An attempt was made to actuation the T2 profile monitor, however it showed up in EPICS as being not present. Furthermore, the "Remote" indicator light on the physical controller was not lit up despite the switch being in remote mode. The limit switch indicator light was working.

Upon troubleshooting with Erwin Klassen, it was determined that a jumper was missing on the profile monitor control connector (on the target end, rear of bulkhead). The jumper shorts pins A and G on the mil-spec connector on the controller end, which is for 120 VAC supply, to indicate that the device is connected. T1-MK1 was checked - this jumper was present on T1-MK1, across pins E and F of the mil-spec connector, but was not present on T2-MK1. Otherwise the connectors were identical. It is suspected that it was accidentally omitted during maintenance in the past. Regardless, a new jumper was soldered in-place on T2-MK1 across pins E and F to replicate T1-MK1. The system functioned normally after this.

Attached photo shows the completed solder job - the current state of the connector on the rear side of the target bulkhead panel.
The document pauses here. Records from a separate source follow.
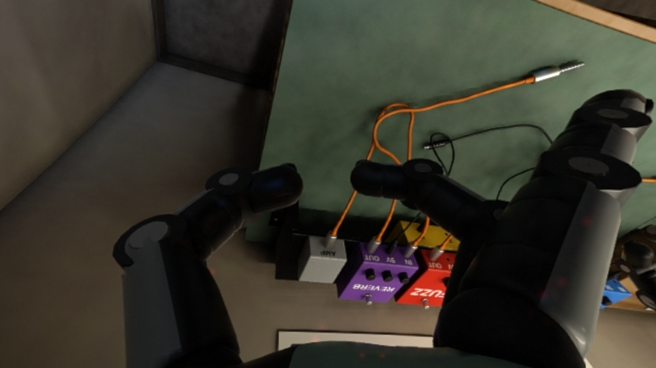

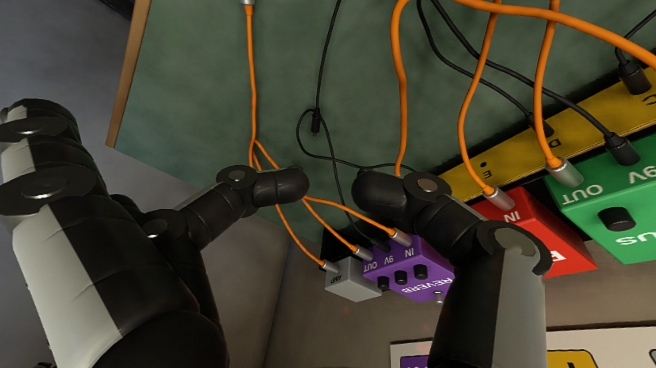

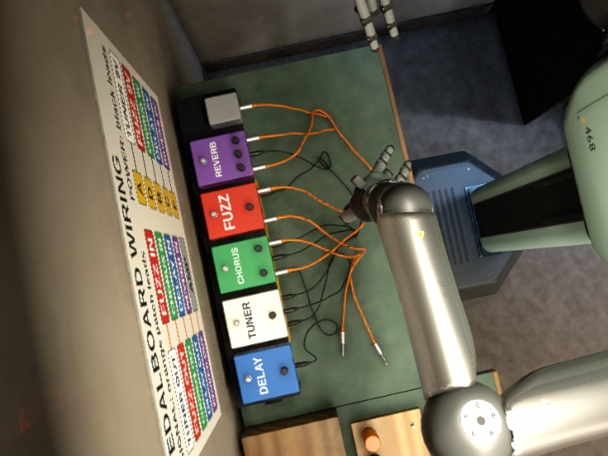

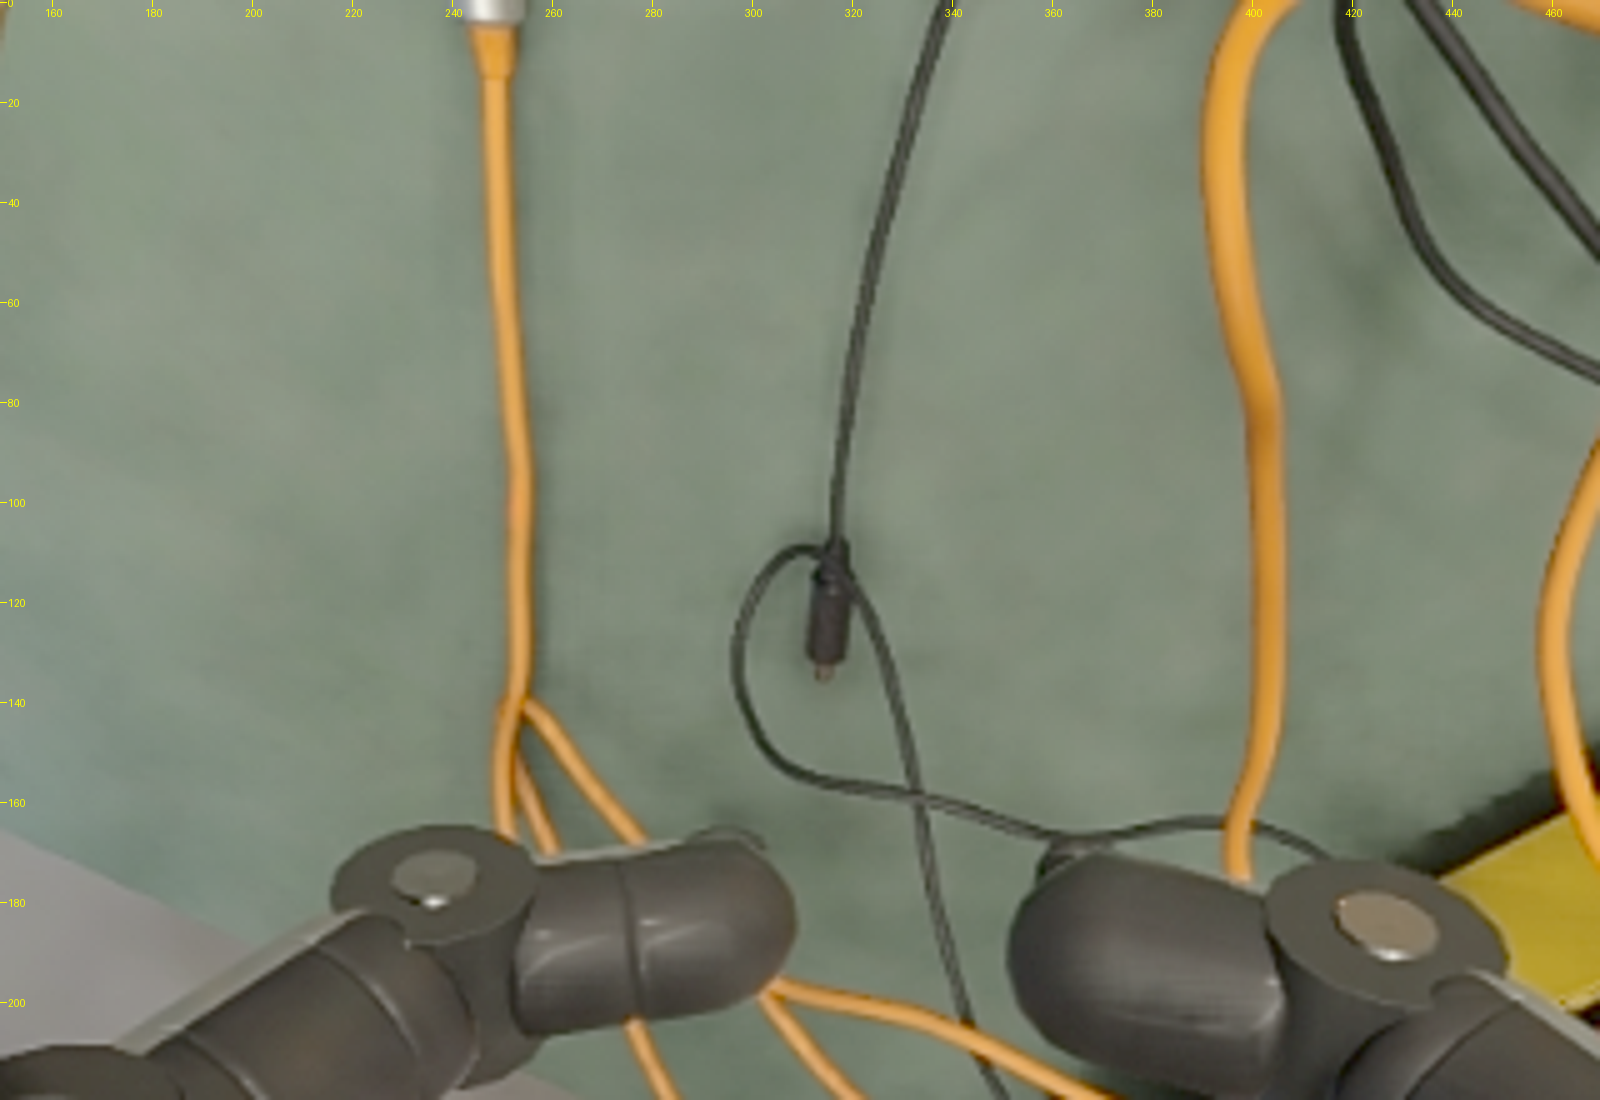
 We tested the actuation of the M9/M20 beam blockers on the T2 monolith (3-4pm).

Vacuum levels remained steady throughout so the M20 o-ring replacement that was performed this shutdown was successful (see strip of 1ACG4 - vacuum gauge for T2 systems interlock).

Note: M20 was actuated by contacting the control room, while M9 (labeled T2 blocker) was actuated through the physical ASU on the ground level of the meson hall (see picture).
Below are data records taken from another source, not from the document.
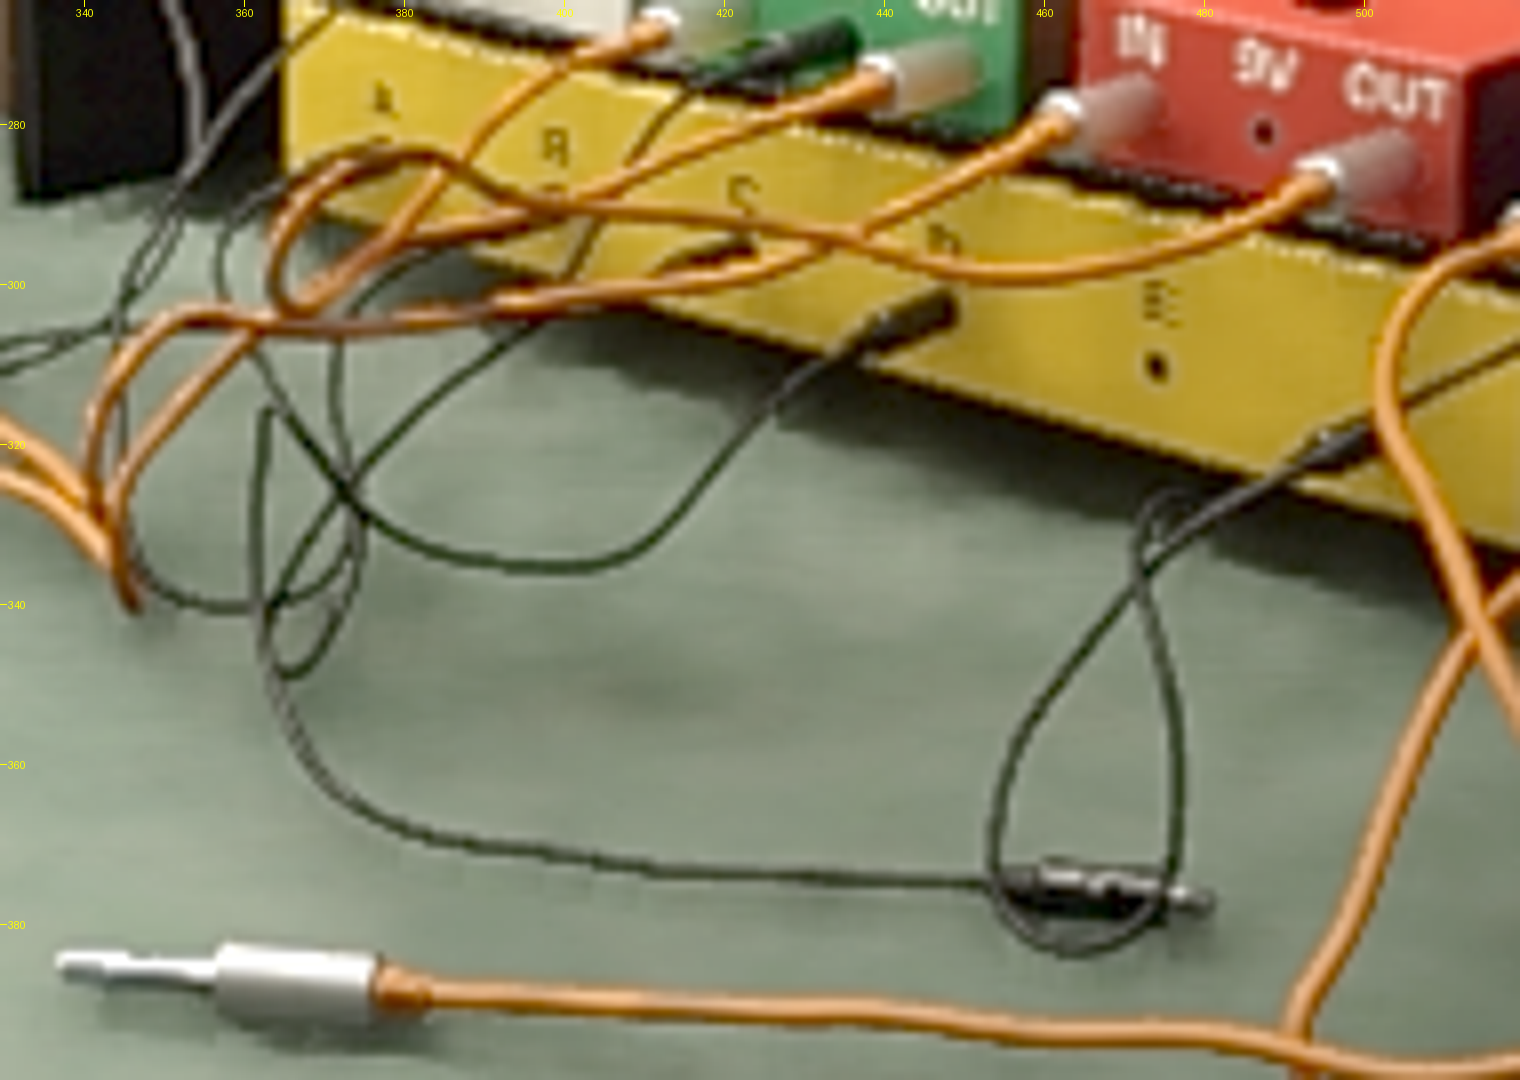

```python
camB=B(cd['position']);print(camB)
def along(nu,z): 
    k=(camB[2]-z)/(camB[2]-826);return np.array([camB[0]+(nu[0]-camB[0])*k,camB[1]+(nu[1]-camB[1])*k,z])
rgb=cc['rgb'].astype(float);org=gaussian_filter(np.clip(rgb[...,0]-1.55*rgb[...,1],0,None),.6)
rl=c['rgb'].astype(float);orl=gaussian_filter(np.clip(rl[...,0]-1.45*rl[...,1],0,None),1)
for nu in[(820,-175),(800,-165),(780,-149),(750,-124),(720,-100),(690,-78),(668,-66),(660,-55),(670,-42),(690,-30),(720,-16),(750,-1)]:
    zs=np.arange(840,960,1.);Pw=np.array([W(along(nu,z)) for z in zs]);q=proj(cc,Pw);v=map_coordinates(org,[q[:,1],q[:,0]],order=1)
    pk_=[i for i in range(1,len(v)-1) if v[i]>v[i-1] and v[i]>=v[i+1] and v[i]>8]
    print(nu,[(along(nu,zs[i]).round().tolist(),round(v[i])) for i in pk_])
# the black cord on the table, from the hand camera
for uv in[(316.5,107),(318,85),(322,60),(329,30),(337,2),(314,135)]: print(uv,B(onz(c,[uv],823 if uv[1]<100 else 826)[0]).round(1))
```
For future shutdown work: the air supply valve must be kept open (tab lifted up), otherwise the solenoids won't see pressurized air. 

We ran into issues because the tab on the valve broke early into the shutdown and we didn't realize that it had to stay in the open position. 

Note: The flow on the T2 demin line went up to 1.5 gpm yesterday when we were on the blocks. The needle valve was likely nudged on accident.

Update:

1) the T2 demin flow was corrected and the air supply tab was replaced - see picture M20

2) T2 BB actuated successfully with replacement tab - vacuum remained stable

3) slow leaking valve connections were tightened again

4) water level in expansion tank corrected to just below 40 cm 

The T1 motor controller hearbeat tripped (noticed this morning). 

This does not seem prevent beam delivery or target ladder actuation (see screenshot, target still ready for beam).

An improperly functioning hearbeat led on a controller may indicate that the controller is beginning to fail.

Interestingly, the profile monitor 'out' status registers a warning - the two may be related: i.e. some electrical work interrupted the two signals. 

This problem will be looked at in the coming days.

(Update) 

After consulting with Tony Tateyama from Cyclotorn Controls group, the two trips were re-set and the controller heartbeat is now 'green' again.

The motor controller is likely still healthy, seeing how it was installed only a few years back (~2015). The cause of the trip should be some electrical work on the mezzanine.

(Update - May 08, 2023)

The controller HB tripped again (noticed in the morning). Coordinated with operators to have it re-set. This was done automatically by driving the target ladder to position 2 then back to position 0.

(Update - May 16, 2023)

The controller HB on T2 tripped, and re-set by ops. 

As of 2024-04-03, the BL1A Holding Tank water level is approximately 580L. It is recommended to drain the tank prior to the start of the operating year.